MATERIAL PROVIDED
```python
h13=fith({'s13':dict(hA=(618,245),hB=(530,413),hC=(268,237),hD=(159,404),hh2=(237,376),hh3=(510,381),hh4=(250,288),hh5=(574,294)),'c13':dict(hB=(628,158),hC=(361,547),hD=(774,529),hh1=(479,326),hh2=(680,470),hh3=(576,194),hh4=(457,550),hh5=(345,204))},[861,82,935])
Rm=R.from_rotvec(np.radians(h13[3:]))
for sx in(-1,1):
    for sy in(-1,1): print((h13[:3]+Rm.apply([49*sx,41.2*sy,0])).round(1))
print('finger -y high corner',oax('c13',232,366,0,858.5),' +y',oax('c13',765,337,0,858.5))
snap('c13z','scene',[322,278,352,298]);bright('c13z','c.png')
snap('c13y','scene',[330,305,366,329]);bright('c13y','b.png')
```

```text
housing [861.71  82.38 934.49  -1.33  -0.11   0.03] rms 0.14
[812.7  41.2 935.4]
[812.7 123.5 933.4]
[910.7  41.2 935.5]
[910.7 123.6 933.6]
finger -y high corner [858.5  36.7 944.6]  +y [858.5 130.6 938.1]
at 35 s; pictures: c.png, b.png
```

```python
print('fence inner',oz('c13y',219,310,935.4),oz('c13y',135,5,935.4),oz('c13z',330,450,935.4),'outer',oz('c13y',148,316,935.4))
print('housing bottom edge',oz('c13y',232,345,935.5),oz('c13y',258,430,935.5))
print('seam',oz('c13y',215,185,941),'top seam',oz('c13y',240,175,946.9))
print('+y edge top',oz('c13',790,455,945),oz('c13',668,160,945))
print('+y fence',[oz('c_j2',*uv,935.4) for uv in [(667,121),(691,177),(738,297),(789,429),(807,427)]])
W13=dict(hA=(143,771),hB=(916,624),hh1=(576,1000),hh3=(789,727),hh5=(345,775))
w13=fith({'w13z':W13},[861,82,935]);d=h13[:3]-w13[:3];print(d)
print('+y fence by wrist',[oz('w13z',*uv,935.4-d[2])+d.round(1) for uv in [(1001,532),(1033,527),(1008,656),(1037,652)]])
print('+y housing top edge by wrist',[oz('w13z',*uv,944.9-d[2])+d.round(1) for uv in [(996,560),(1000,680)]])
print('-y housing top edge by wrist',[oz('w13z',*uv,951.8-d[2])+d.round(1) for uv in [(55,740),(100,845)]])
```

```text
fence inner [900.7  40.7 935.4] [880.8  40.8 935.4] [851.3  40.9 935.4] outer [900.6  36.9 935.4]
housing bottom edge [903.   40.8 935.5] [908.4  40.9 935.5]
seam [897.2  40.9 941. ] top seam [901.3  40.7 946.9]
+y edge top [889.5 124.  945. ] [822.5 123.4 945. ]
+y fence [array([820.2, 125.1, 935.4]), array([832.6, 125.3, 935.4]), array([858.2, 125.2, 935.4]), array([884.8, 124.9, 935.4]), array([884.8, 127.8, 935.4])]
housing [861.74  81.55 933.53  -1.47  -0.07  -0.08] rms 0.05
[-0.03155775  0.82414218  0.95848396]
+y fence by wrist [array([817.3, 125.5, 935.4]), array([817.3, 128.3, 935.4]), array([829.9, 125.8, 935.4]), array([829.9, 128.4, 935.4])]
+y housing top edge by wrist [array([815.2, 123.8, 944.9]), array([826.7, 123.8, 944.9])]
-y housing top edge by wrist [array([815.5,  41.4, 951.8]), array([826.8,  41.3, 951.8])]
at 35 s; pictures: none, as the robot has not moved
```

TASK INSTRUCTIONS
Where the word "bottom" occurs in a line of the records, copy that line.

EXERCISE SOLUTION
print('housing bottom edge',oz('c13y',232,345,935.5),oz('c13y',258,430,935.5))
housing bottom edge [903.   40.8 935.5] [908.4  40.9 935.5]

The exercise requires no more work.